Chloe Maluleke|Published

CEO of OpenAI Samuel Altman testifies at a hearing of the Senate Committee on the Judiciary on Oversight of A.I.: Rules for Artificial Intelligence in Washington, DC, the United States.

Image: Xinhua

When the White House moves to pre-empt state laws that regulate artificial intelligence, we need to sit up and ask who wins, and who loses? A draft executive order reportedly under consideration directs the US Department of Justice to form an AI Litigation Task Force whose job is to sue US states that pass AI laws the federal government deems burdensome. That is not just a policy shift, it is a power shift.

Innovation vs. State Autonomy: The Stakes Are High

The draft order aims to block state AI laws by arguing they infringe on the Commerce Clause or duplicate federal regulation. 

More concretely, if a state passes a law requiring AI firms to disclose how they train models, or to prevent bias in AI outputs, the order would label that “onerous” and potentially subject that state to legal challenge and loss of federal funding. For example, the draft names California and Colorado’s transparency and algorithmic-discrimination laws as targets. 

The stated aim? Create “one national standard” rather than 50 different state laws. Proponents argue that a patchwork of rules slows down innovation, raises compliance burdens and undermines US global competitiveness in AI. The other side argues this is a dangerous centralising move.

There are key numbers:

The US Senate in July voted 99-1 to strip from a major bill a provision that would have banned states from regulating AI for ten years — an attempt to block states entirely. 

The federal broadband funding programme at stake, the Broadband Equity Access and Deployment (BEAD) Program is valued at US$42 billion. Some states may lose access if they pursue AI regulations deemed unacceptable. 
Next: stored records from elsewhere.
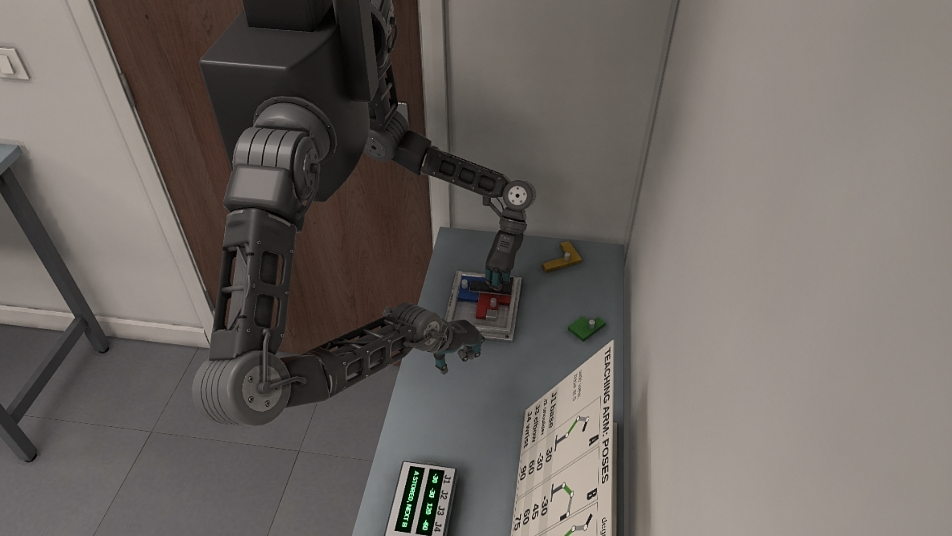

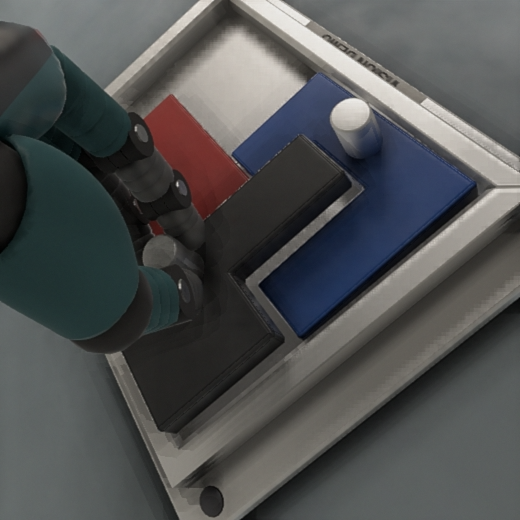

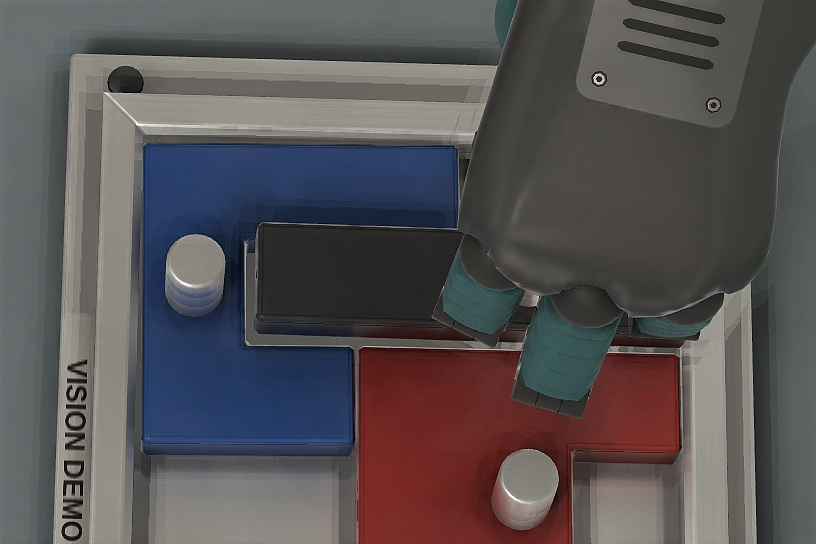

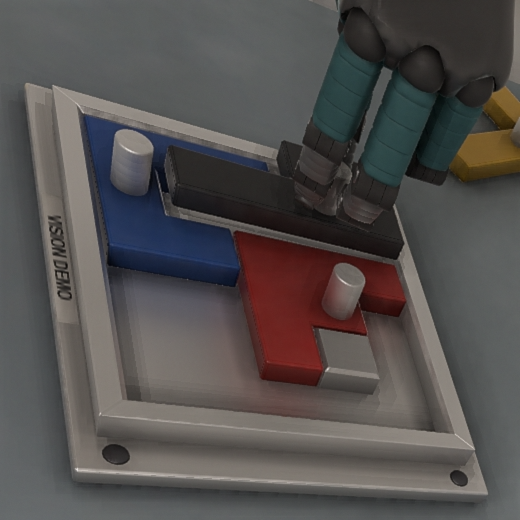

In short: a national AI policy debate is turning into a fight about federal vs. state power.

Why This Matters: Protective Regulation or Innovation Stifler?

State regulations in AI are not just symbolic. Many states are acting because of real harms algorithmic discrimination, misinformation, deep-fakes, lost jobs, privacy violations. The Electronic Frontier Foundation says the draft order is “deeply misguided” because state laws are often the earliest protectors of citizens from AI abuse. 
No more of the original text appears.